杨彭年继承、发扬了全手工制壶工艺。在众多的紫砂艺人中,陈曼生独独选择杨彭年,看中的是他的手工捏制砂壶制作工艺,他曾说:“杨君彭年,制壶得龚时遗法。”什么是“龚时遗法”?那就是手工捏制砂壶的传统工艺。因为“乾隆时期制壶多用模衔造,其法简易,大彬手捏遗法已少传人。彭年善制砂壶,始复捏造之法,虽随意制成,自有天然风致”(《耕砚田笔记》)也就是说:杨彭年继承、恢复了龚春、时大彬的全手工制壶技法,并且技法娴熟,得心应手,巧夺天工。这一点,我们从传世的“曼生壶”的制作工艺可以得到验证。徐秀棠大师评论曼生匏瓜壶“制作工艺娴熟、精到,有珠圆玉润之感。”中国艺术研究院高振宇研究员评点曼生钿合壶:“直腹挺刮……轮廓分明,抚之温润如玉”这些都反映了曼生壶的制作者——杨彭年的工艺精制。

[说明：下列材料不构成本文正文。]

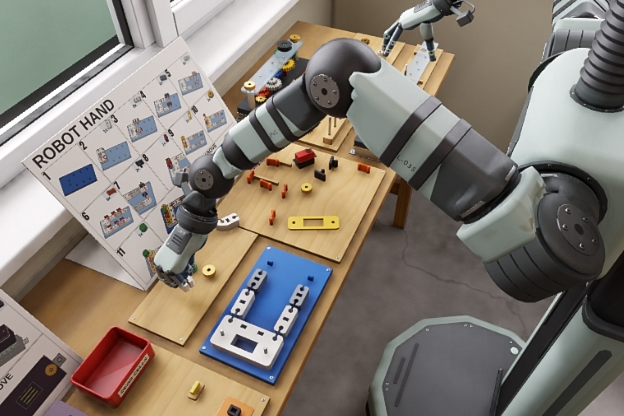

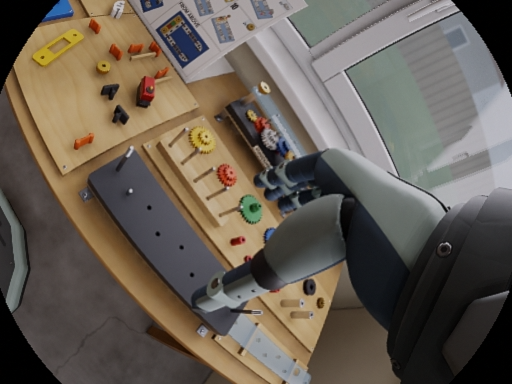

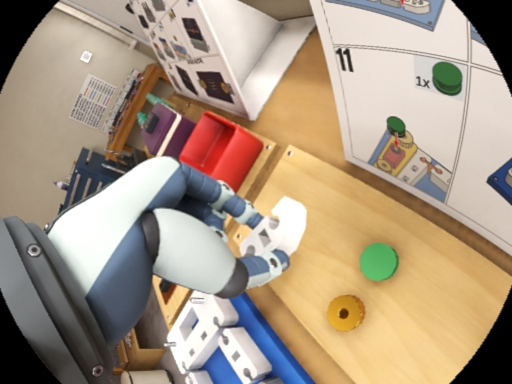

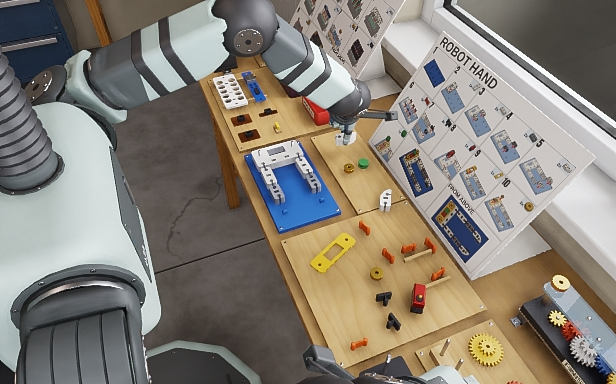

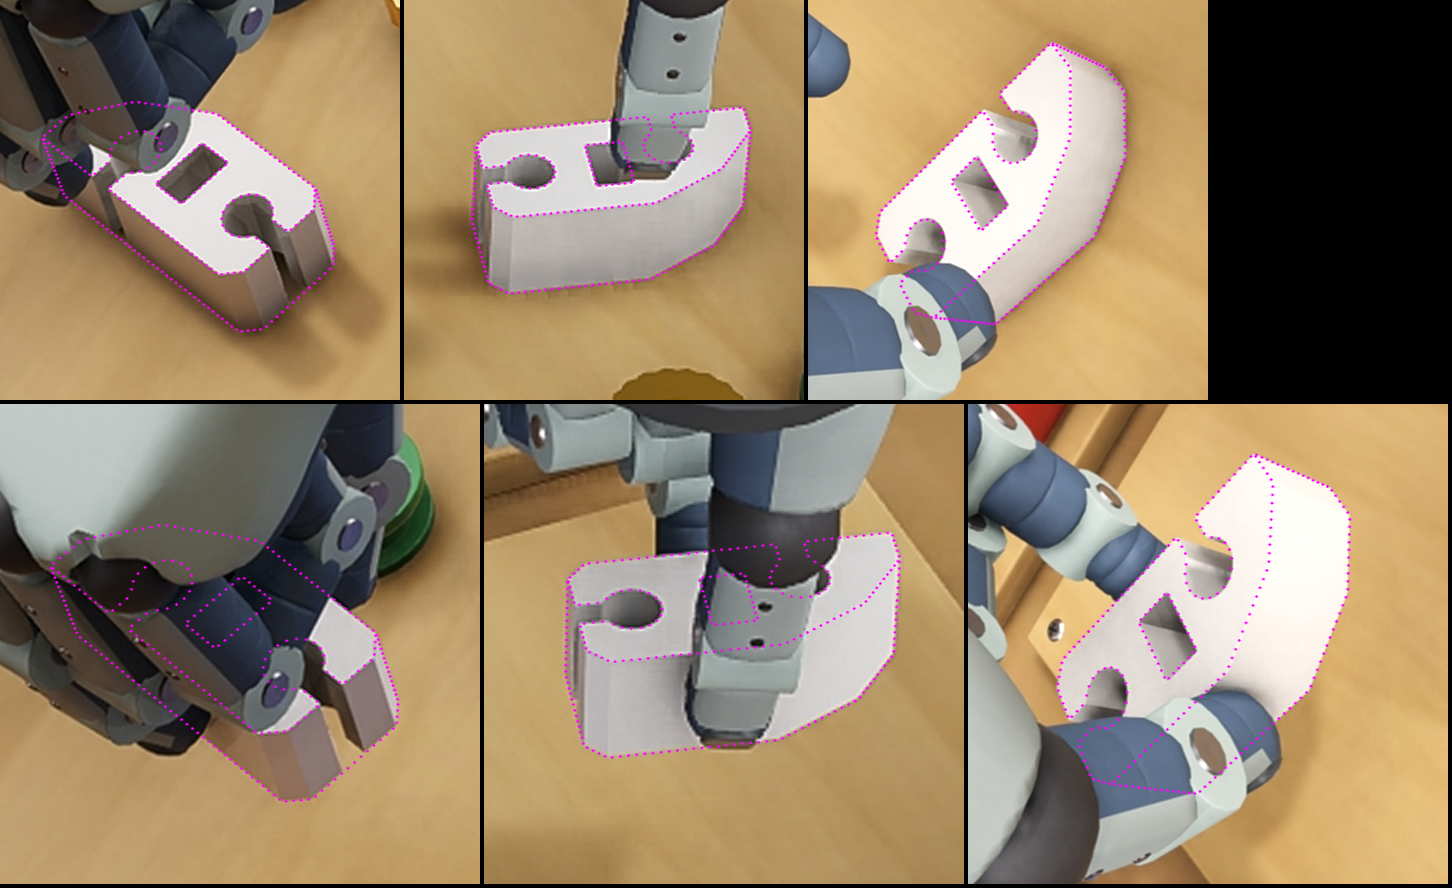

杨彭年是紫砂艺人与文人全面合作的典范。杨彭年与陈曼生合作的“曼生壶”,是艺人与文人深入交流、全面合作的结晶。从泥料的选定、壶款的设计到壶铭镌刻曼生及其幕客全面参与,彭年则要能准确领会曼生的设计意图,并具体把它从平面的图样制成壶样,且创新款式达数十种之多,足见彭年有较高的悟性。我们还能想象,彭年在制作中一定会提出修改意见,使之完善,所以曼生壶的创新造型也有彭年的功劳在内。还要指出的是杨彭年不但和陈曼生合作,还先后与乔重禧、蔡锡恭等文人合作,这些文人大都精通书画、鉴赏,为他们制壶,并得到首肯也说明彭年确非等闲之辈。尤其是他与朱坚合作。朱“工鉴赏,多巧思,砂胎锡包是其首创”(《墨林今话》),彭年与其合作后,自己也能镶玉包锡壶。在故宫藏紫砂器中,就有一款:宜兴窑杨彭年款镶玉包锡包壶,底钤“杨彭年造”、“彭年制”阳文印章,而未见“朱坚”的印款,或为杨彭年自制乎?
杨彭年具有一定的文史知识、书画功底是一位具有文人气质的艺人。杨彭年在与文人的长期合作交往中,“近朱者赤”,自身的文化修养也相应提高。据说他制壶而外,亦善陶刻,“兼善刻竹刻锡,亦佳。”(《耕砚田笔记》)。杨彭年具有一定的文史知识,从下面两件作品可证明。一是他曾仿宜兴古代文物国山碑,制一紫砂瓶,并仿碑上古文字在瓶上陶刻(图,现藏南京博物院),没有一定的文史知识,怎能有此创作灵感?二是在故宫藏紫砂器中有一“四方委角诗句方盘”。此方盘盘心刻十字形纹与四边线形成河洛图形。盘心分左右两边刻整篇行书铭文云“古者黄帝梦两龙授图,乃斋诣河洛求之,得龙马之图,遂命仓颉造字……余于研朱滴露之暇。有感于斯置河洛之盘,置之座右,以志不忘本之志”,后署“道光甲午邑秋甲子朔书于阳羡友石山房杨彭年制”:从这一方盘及其铭文,我们可以窥见彭年的创作思想,并证明他是一位有深厚的文史知识、具有文人气质的艺人。
杨彭年在清中期,恢复了时大彬的手工制壶遗法,且与曼生等一大批文人合作,制作了一批造型新颖、题刻壶铭的文人壶,而他又能书善刻,多才多艺,和陈曼生等文人一起对紫砂的中兴、发展作出了一定的贡献。